On the other end of the timeline is Max Mahoney, whose senior leadership spearheaded the Terriers to their first Patriot League title in 2020. Jones referenced Mahoney’s unflinching selflessness; the former center would not even complain when he barely got shots in some games, despite being the go-to option.
“You’re not winning this without leaders in that locker room doing the things that you’re asking the team to do at the highest levels. You’re not winning — it doesn’t happen. So you have to have guys that will do that, and Max was an unbelievable example of that,” Jones said.
Continuity is hard to come by at the mid-major level of college basketball. Jones appreciates the extended run he’s had with the core members of the coaching staff. Assistant coach Mike Quinn and Director of Operations Al Paul have been with the team for three years. Walt Corbean is a seventh-year Terrier assistant. And Curtis Wilson has patrolled the bench with Jones for the entire decade-long run.
Those friendships extend off the court. At one point, Jones, Wilson and Corbean all lived in the same neighborhood. Their children have even become friends.
“They’re the type of people that you want to be around every day,” Jones said. “I consider them my brothers.”
The former Columbia head coach and Villanova assistant has the second-most wins in BU program history. But for a long time, the conference title eluded Jones and BU. They got right to the doorstep on some occasions. The 2013-14 season saw BU go 15-3 in the Patriot League, host the league title game, and lose 55-36 to American. In 2016-17, the Terriers lost to Lehigh on home court in double-overtime of the Patriot League semis after going 12-6 in conference.
“If I had to look back, I would probably talk about those moments that we didn’t get it done, that I wish we would’ve had a little more success,” he said, referring to his biggest challenges.
“If you’re in this, you’re competitive, and you want to win. I’m not going to shy away from that,” he added.
Where does Jones go after the toughest defeats? His wife, he says, is patient with his emotions. His brother James, Yale’s head coach, and Villanova head coach Jay Wright are two people he leans on the most. Pat Chambers, the previous Terrier head coach, and former assistant Jack Perry are among other confidants.
“Sometimes talking to people that aren’t in it — but that know you — is helpful,” Jones said.
The what-could-have-been’s sting to this day. So when Jones and BU finally broke through last year and took down Colgate for the title, it reaffirmed to the head coach, the staff, and the players, that the foundations laid in practices for the past decade work. As the celebration commenced at Colgate, Jones said he stepped aside to watch everyone around him in their moments of triumph.
“There’s always people that are gonna question whether you can do it or not,” he said. “That’s the kind of business we’re in. You have to have success; that’s just the bottom line.

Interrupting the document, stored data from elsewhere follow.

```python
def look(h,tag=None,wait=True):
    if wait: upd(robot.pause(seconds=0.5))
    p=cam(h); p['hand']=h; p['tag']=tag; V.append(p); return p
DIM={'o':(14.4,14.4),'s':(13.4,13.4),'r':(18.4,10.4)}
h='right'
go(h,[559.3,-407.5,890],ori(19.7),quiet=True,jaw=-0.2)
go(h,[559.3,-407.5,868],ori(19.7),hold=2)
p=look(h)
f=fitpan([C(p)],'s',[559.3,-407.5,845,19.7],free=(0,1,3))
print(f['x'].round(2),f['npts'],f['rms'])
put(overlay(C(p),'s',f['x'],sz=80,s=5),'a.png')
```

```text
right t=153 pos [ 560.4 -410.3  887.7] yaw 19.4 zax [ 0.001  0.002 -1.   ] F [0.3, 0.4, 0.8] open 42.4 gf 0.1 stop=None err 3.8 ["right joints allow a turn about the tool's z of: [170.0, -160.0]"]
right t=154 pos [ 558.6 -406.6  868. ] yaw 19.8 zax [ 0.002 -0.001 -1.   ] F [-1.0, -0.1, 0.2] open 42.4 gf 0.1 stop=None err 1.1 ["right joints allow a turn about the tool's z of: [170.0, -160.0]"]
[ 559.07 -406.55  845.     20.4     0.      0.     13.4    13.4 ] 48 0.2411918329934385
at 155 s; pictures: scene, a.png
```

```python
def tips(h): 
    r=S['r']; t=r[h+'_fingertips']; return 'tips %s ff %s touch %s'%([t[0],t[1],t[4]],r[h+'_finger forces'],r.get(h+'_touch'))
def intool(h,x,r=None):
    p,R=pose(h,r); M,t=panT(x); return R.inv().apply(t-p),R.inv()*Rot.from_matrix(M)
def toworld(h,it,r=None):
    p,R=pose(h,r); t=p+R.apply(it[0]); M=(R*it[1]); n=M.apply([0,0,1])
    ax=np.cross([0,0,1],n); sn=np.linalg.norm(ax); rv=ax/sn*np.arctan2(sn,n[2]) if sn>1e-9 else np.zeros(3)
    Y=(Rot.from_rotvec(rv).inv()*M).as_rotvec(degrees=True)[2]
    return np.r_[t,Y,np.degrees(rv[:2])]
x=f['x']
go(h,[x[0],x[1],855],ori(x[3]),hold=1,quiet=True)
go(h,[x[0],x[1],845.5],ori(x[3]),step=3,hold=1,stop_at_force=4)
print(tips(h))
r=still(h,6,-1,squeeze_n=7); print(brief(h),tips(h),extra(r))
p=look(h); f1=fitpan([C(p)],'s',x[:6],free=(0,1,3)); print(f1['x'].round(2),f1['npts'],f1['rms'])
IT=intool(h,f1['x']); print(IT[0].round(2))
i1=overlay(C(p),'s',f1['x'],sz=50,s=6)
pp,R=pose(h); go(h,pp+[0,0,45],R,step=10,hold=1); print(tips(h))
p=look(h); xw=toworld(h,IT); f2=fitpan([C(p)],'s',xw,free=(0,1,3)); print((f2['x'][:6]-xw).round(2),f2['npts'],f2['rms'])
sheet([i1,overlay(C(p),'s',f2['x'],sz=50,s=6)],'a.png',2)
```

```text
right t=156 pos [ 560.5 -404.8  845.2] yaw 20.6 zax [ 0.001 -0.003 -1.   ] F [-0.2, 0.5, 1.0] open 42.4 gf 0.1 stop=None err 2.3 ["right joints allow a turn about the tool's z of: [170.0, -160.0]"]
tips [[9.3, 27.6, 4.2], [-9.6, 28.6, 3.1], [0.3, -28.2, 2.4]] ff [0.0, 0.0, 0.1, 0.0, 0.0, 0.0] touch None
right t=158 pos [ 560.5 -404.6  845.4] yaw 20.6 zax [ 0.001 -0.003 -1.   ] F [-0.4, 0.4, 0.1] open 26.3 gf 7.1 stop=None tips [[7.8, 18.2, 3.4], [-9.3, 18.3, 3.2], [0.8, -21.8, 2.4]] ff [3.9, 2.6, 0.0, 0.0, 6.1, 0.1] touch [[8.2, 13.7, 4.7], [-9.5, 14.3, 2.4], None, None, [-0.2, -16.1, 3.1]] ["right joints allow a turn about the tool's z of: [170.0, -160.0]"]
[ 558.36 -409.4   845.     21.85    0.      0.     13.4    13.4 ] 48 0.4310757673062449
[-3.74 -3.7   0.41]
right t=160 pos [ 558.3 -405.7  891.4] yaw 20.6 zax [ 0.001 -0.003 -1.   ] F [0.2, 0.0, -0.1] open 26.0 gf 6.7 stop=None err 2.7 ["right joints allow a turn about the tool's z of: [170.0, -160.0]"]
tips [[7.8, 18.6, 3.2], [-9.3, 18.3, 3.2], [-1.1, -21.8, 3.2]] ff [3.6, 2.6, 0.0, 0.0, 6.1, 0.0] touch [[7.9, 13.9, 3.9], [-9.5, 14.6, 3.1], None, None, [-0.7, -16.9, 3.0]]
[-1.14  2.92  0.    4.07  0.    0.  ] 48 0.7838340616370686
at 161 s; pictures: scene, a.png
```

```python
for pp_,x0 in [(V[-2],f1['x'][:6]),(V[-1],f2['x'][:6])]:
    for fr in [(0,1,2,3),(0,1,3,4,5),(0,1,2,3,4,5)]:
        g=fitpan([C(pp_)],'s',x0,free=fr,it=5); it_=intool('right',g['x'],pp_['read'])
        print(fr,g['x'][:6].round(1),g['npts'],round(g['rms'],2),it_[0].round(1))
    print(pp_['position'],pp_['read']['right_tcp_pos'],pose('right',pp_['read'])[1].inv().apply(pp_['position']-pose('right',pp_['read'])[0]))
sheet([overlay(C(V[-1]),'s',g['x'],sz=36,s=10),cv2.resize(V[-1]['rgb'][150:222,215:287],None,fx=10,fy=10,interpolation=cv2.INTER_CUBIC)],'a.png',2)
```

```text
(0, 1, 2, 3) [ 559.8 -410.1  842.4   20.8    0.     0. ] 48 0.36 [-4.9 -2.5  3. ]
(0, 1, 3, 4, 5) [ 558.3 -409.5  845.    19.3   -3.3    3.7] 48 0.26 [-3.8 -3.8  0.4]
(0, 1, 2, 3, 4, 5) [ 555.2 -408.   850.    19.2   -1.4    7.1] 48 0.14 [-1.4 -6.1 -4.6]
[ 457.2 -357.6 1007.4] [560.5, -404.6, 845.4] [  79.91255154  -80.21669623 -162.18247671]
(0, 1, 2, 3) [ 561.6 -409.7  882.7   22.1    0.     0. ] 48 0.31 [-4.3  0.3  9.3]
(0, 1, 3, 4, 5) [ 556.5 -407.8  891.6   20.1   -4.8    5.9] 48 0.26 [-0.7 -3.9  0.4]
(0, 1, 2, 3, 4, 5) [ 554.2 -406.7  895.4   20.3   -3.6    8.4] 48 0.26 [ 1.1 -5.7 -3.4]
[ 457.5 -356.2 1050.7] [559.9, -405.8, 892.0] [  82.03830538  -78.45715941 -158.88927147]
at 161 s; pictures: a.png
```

“Yeah, it was a big moment [for me]… but it was a bigger moment for my staff and my players, and the people that consistently were by our side.”
Jones couldn’t tell you what’s coming for college basketball in the next decade. He’s already thinking about how to maintain continuity and navigate the massive transfer portal (BU has made one addition for next year in big man Nevin Zink). But he considers his adaptability a strength, and relishes the process of building a successful team.
“When the ball goes up, there’s no better feeling then watching a team having success and watching guys develop. And those things are important,” Jones said. “But the other part of [coaching] I like is this ever-changing, evolving thing that we do. I love the change. Sometimes I’ll complain about it, but I like it.”
“I get enjoyment out of putting the puzzle together. I spent the whole offseason trying to figure out how to win a championship, and when we won it, it was very gratifying. I want to do it again.”